The estimate for this year’s GDP growth is down from a forecast of 7.8 percent in April, and lower than the 7.5 percent growth recorded last year and 8.3 percent in 2011.
Regional GDP growth for next year and 2015 was forecast at 7.2 percent for both years with middle-income economies like Indonesia also softening.
Excluding China, the region is expected to grow 5.2 percent this year and 5.3 percent next year.
World Bank East Asia and Pacific chief economist Bert Hofman told journalists that the bank was expecting a “smooth resolution” of the budgetary impasse that has forced parts of the US government to shut down.
“If there were to be a sustained deadlock, it could actually be quite damaging also for the East Asian economies. For every percentage point growth lost in the United States, we would see about half a percentage point growth lost in East Asia,” he added.
The US impasse has raised fears US lawmakers will not increase the country’s borrowing limit before an Oct. 17 deadline, which could lead the government to default on its debts.
“Any refusal on the increase in the debt ceiling is so unprecedented that it is very hard to predict what would happen. So we don’t have that in the simulation,” Hofman said.
The bank said East Asia is still the fastest growing in the world despite a slowdown in powerhouse China and a softening in places such as Indonesia and Thailand this year.
“East Asia-Pacific continues to be the engine driving the global economy, contributing 40 percent of the world’s GDP growth — more than any other region,” said Axel van Trotsenburg, the World Bank’s East Asia and Pacific regional vice president.
“With overall global growth accelerating, now is the time for developing economies to make structural and policy reforms to sustain growth, reduce poverty and improve the lives of the poor and vulnerable,” he added in a statement.
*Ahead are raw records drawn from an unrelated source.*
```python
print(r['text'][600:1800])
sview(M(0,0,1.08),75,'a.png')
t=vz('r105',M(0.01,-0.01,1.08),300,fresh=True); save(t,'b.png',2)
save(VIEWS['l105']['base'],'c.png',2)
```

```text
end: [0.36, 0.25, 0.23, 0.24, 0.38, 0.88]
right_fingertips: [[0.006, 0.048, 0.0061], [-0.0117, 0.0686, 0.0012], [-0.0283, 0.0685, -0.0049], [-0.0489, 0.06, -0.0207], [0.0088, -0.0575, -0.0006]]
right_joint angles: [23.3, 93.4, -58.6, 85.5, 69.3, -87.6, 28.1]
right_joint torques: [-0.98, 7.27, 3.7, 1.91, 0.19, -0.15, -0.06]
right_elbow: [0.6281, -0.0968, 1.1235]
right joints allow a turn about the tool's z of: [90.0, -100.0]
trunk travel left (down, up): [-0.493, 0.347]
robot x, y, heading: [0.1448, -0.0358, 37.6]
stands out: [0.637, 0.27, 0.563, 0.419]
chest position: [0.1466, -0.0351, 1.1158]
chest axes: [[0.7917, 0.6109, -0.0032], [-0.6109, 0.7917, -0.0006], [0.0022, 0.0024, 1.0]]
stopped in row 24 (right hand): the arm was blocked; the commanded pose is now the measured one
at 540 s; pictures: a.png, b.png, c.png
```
The bank said that in recent months speculation about the withdrawal of the US Federal Reserve’s stimulus program led to stock market sell-offs and currency depreciation in East Asia, hurting countries with large foreign participation in their financial markets.
“The US Federal Reserve’s decision to delay [a wind down of the stimulus] stabilized markets for now, giving countries a second opportunity to take measures to lower risks from future volatility,” Hofman said. “Reducing reliance on short-term and foreign currency denominated debt, accepting a weaker exchange rate when growth is below potential, and building policy buffers to respond to changing global liquidity conditions are some of the ways that can help countries be prepared.”
The impact of any US tapering on capital inflows in the region may also be offset by Japan’s new strategy to revive growth, which could increase Japanese investment in the region, the bank said.
“Structural reforms that will give people the opportunity to share in the gains of progress hold the key to future growth,” Hofman said.